The Atlantic recently published an article headlined The Deadly Myth That Human Error Causes Most Car Crashes.

It’s subtitled “Every year thousands of Americans die on the roads. Individuals take the blame for systemic problems.”

Here’s a key excerpt:

In 2015, the National Highway Traffic Safety Administration, a branch of the U.S. Department of Transportation, published a two-page memo declaring that “the critical reason, which is the last event in the crash causal chain, was assigned to the driver in 94% of the crashes.” The memo, which was based on the NHTSA’s own analysis of crashes, then offered a key caveat: “Although the critical reason is an important part of the description of events leading up to the crash, it is not intended to be interpreted as the cause of the crash.”

In other words, human error is described as the reason for 94% of crashes – it’s called “the critical reason.”  But, as the article goes on to explain, the real cause of most crashes are systemic issues like road an vehicle design.

As the David Zipper, the author, writes, “the idea that human error causes nearly all crashes is a useful talking point.”

It seems to me that this kind of analysis can easily be applied to schools, too.

Schools, and their teachers, are held by many in the public to be primarily responsible for student success or failure, even though research has constantly found outside factors, including institutional socio/economic ones like racism, have been found to be the primary influencers of academic achievement (see The Best Places To Learn What Impact A Teacher (& Outside Factors) Have On Student Achievement).
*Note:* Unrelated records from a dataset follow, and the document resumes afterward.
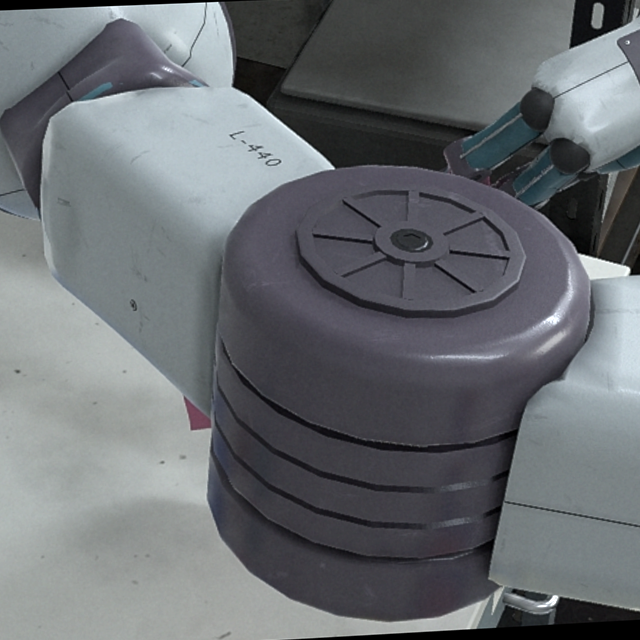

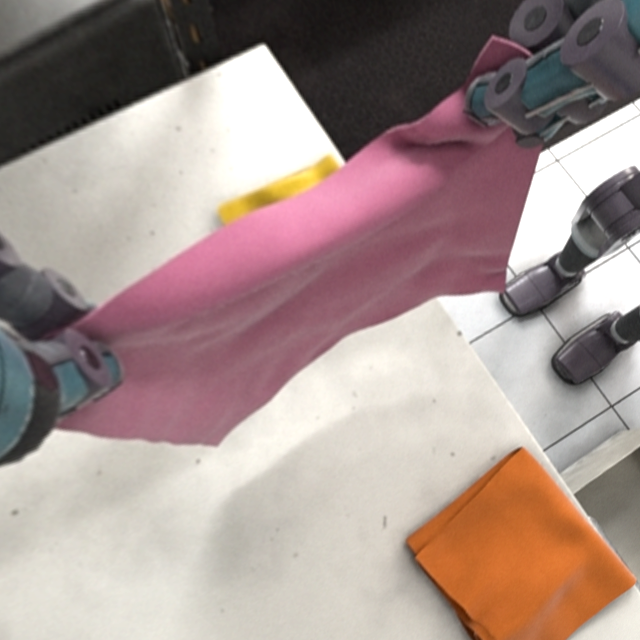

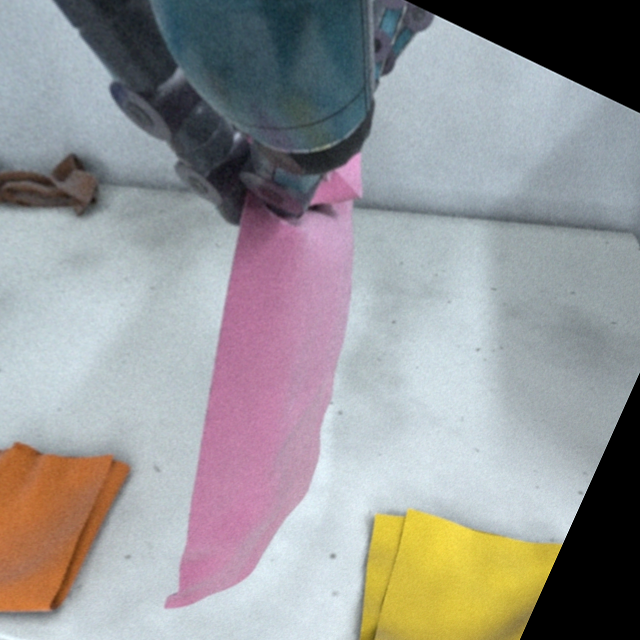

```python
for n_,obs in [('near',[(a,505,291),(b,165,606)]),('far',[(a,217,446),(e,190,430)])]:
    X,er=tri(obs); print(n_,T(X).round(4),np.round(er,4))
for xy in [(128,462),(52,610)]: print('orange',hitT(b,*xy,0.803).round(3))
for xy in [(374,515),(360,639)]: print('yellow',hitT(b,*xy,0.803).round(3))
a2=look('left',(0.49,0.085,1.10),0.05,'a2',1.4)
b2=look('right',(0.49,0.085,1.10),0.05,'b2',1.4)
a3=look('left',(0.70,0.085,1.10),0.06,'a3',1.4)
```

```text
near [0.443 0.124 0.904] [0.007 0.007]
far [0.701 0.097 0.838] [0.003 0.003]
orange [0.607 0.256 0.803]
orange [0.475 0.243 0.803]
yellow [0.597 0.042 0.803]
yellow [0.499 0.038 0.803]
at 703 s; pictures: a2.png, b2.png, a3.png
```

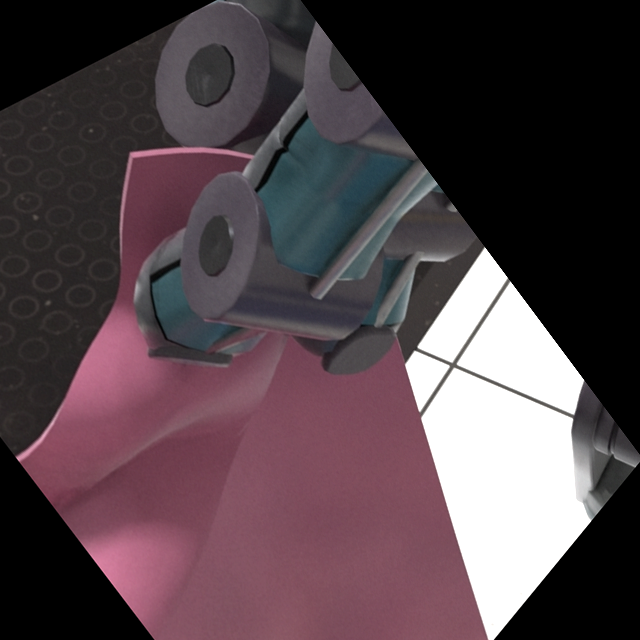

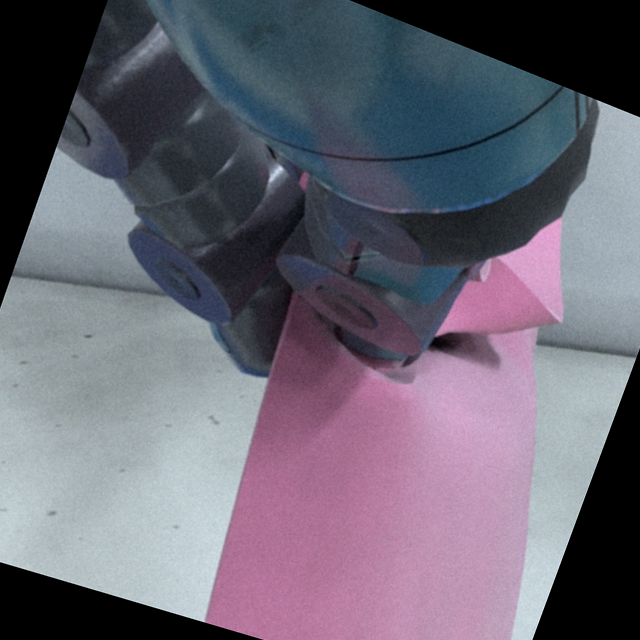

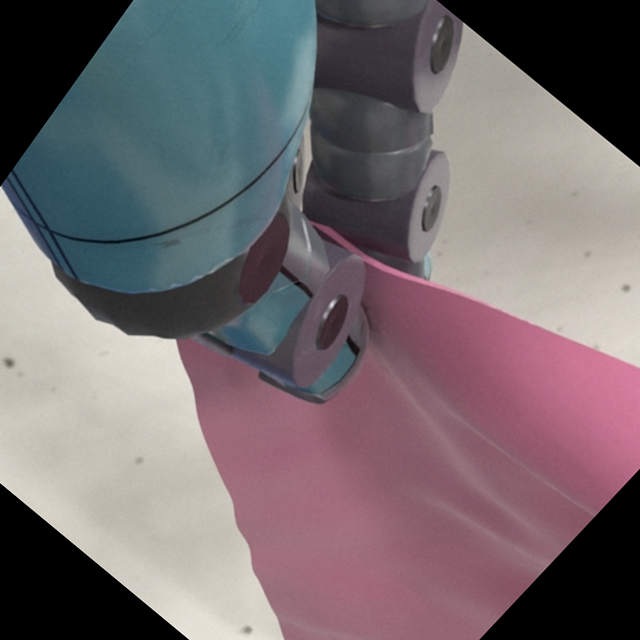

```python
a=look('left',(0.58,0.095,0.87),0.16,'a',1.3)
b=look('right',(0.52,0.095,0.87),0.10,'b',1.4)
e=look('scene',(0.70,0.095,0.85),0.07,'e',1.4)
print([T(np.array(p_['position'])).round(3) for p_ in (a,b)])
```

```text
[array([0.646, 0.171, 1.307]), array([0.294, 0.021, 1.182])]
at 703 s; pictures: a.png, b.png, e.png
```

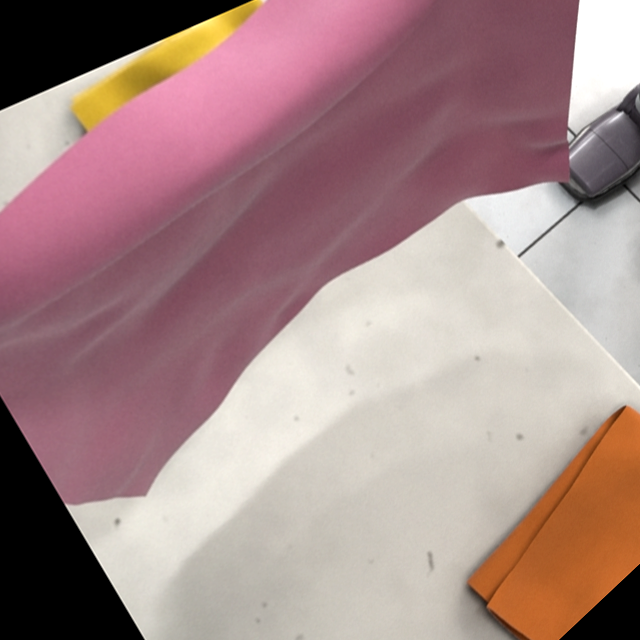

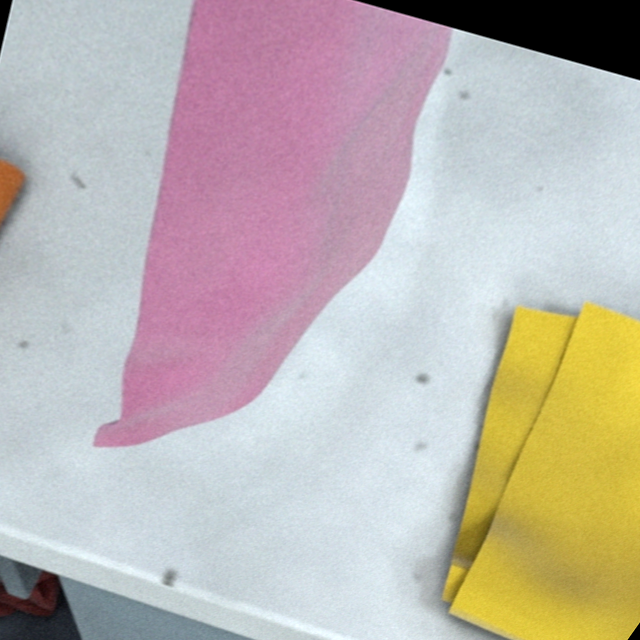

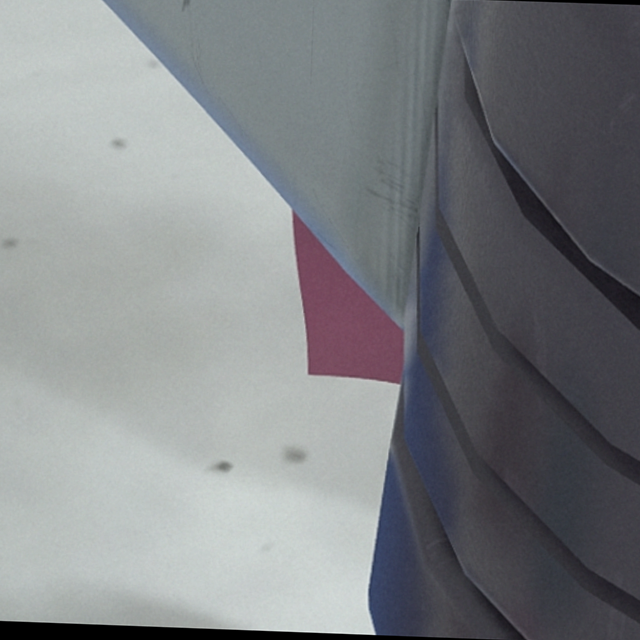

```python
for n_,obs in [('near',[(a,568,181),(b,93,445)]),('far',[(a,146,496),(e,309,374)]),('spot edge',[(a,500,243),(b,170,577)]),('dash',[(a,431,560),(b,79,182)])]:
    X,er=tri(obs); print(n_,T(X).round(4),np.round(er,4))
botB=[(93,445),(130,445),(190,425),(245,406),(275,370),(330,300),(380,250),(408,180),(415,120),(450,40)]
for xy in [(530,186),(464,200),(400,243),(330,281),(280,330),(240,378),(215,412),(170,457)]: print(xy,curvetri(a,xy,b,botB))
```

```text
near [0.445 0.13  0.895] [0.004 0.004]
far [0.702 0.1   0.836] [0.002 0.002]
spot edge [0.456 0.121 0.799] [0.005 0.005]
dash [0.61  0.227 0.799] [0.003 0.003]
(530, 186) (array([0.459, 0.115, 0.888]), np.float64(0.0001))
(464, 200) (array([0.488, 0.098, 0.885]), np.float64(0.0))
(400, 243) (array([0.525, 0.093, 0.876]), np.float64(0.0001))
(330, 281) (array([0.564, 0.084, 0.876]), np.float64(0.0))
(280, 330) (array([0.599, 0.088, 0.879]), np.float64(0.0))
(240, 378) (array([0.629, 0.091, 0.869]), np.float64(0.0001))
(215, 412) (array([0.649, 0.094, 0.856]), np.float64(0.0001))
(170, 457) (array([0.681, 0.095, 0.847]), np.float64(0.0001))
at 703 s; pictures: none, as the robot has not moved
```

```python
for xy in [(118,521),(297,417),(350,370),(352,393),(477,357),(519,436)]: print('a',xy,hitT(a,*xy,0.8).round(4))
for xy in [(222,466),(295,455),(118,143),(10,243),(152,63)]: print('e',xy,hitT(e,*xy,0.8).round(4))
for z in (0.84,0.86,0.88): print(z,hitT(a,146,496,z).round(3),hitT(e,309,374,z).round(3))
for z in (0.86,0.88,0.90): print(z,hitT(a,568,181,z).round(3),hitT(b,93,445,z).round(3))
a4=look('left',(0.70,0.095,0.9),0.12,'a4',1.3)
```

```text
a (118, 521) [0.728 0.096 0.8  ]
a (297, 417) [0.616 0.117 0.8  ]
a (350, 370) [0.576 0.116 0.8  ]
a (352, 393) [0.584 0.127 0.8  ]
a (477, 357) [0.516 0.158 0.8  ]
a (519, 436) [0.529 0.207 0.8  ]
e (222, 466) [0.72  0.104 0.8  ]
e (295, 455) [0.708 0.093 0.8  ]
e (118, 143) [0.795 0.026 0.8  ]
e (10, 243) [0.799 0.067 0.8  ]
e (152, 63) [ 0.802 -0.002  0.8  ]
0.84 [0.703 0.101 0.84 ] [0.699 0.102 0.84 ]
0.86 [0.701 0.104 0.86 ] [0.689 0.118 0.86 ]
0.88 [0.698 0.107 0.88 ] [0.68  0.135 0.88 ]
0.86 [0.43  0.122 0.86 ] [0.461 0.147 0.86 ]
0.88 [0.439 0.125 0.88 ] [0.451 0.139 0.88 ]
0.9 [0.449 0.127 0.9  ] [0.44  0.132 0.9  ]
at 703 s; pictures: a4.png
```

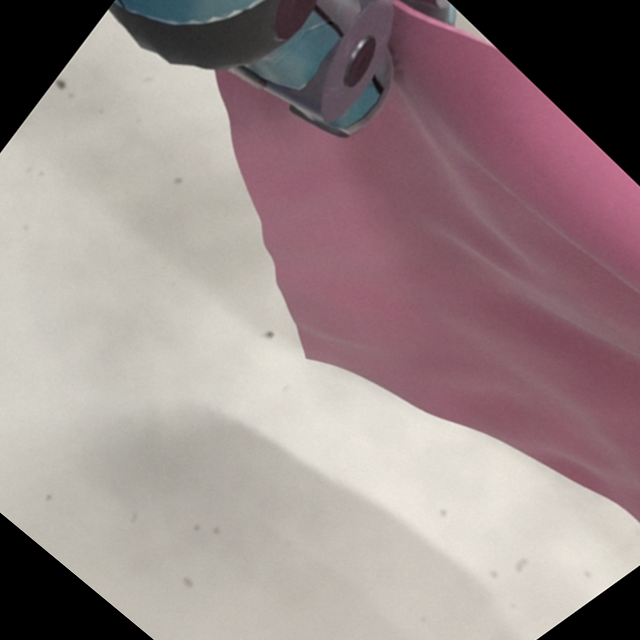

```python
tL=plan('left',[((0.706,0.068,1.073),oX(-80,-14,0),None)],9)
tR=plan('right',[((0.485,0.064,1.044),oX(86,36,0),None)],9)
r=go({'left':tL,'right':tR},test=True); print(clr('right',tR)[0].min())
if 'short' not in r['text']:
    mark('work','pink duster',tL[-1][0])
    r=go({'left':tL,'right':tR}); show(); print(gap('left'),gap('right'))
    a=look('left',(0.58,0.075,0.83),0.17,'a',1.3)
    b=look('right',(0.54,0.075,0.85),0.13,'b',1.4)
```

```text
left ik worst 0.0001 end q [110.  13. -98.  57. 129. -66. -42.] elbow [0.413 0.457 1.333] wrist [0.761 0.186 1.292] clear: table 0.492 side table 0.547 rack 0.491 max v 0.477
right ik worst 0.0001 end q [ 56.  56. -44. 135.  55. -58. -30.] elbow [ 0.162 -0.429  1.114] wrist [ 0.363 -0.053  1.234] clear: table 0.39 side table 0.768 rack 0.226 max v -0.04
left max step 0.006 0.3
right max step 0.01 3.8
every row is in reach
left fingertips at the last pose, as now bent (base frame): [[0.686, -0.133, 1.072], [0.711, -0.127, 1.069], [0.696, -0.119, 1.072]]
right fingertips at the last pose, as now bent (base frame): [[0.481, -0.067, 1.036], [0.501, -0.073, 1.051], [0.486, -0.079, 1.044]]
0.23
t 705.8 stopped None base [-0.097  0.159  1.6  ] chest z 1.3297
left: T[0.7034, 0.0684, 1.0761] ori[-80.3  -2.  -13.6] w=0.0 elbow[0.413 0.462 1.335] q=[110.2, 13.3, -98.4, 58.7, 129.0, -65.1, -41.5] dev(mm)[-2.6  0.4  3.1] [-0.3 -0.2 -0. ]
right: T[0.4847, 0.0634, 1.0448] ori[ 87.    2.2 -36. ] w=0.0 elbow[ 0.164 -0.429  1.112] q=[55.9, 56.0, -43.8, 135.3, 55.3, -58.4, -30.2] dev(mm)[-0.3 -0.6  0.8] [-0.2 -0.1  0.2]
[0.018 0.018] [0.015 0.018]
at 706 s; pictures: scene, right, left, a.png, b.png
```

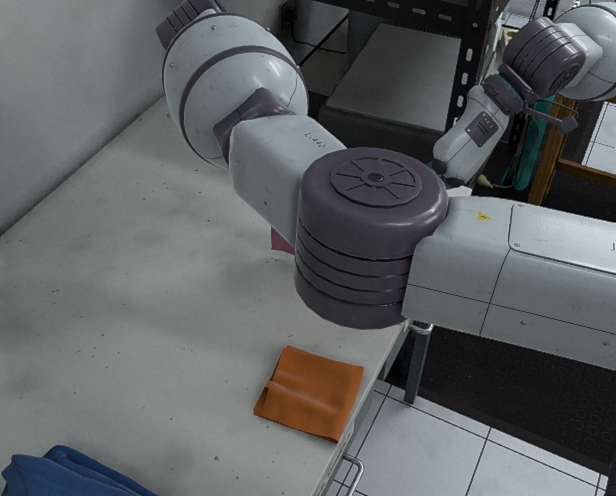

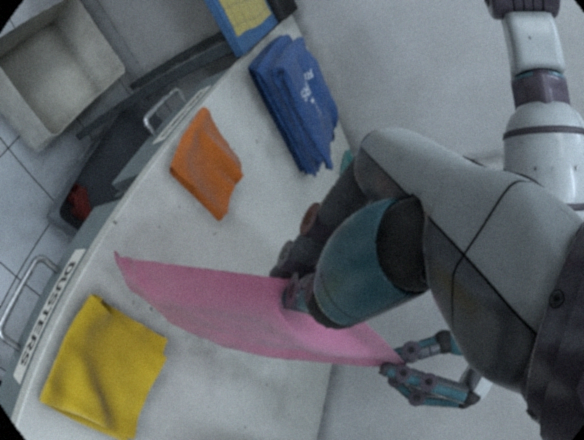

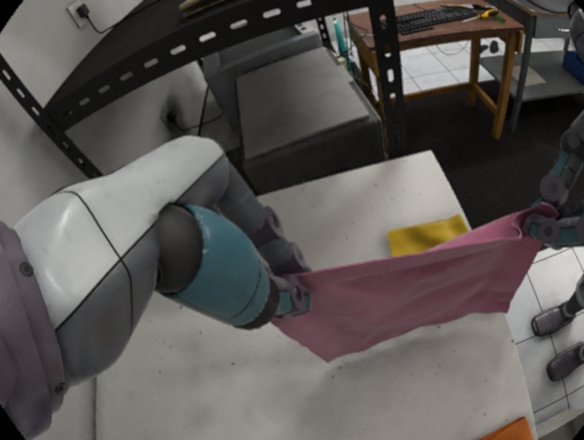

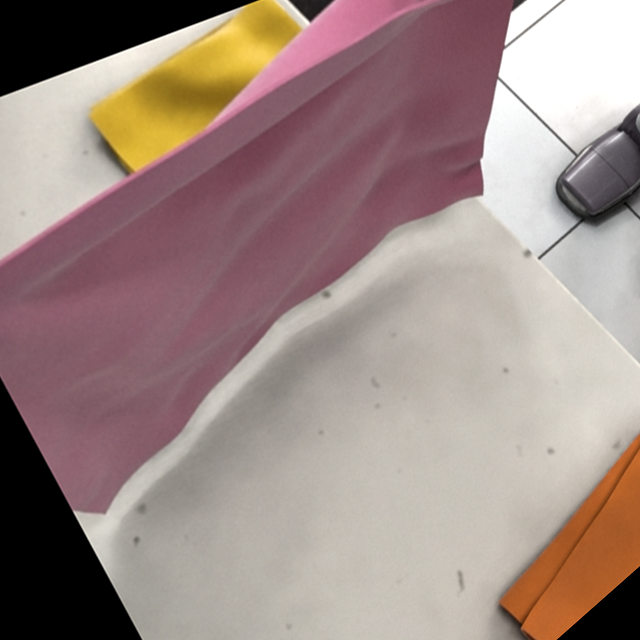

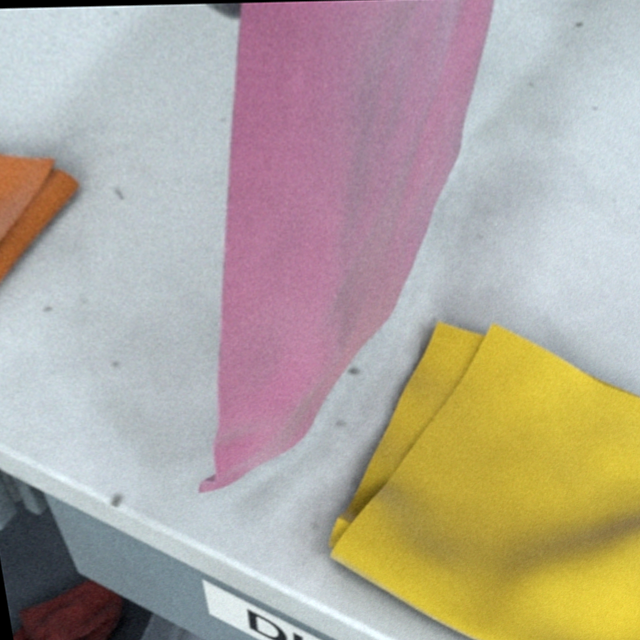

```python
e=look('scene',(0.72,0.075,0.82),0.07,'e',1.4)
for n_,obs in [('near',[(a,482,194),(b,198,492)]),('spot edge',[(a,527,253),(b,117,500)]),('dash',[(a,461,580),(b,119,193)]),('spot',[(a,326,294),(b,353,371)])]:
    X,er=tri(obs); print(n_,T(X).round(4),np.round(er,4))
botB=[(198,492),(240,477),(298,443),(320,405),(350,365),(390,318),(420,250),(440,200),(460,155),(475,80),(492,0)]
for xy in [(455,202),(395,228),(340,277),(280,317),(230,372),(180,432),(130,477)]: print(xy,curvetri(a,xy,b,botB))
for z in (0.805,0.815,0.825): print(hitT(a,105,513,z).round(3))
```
School may be the “critical reasons,” but the “causes” are outside of the schoolhouse walls.

Going back to Zipper’s article, he writes:

With responsibility falling on those directly involved in a crash, it’s unsurprising that so many highway-safety efforts revolve around education campaigns, assuming that if people were just more careful, we’d all be okay.

With schools being viewed as the cause of success or failure, the primary public belief is that if we educators just teach better, our students will learn better…

The article explains that the new federal infrastructure bill has elements that may force authorities to re-examine this “critical reason – cause” disconnect.

And, clearly, the pandemic has helped some realize that outside factors do, indeed, have an impact on student learning, and the Biden Administration, though its expanding the child tax credit, food stamps, and affordable medical care, recognizes systemic issues.

I’m not suggesting that we teachers, and our schools, should not do our best to stretch the amount of impact we can have on our students’ learning.

But I am suggesting that, perhaps, everyone would benefit if we all had a clearer acknowledgement that we are the “critical reasons” and not the “causes” of our students’ academic success or lack of academic success.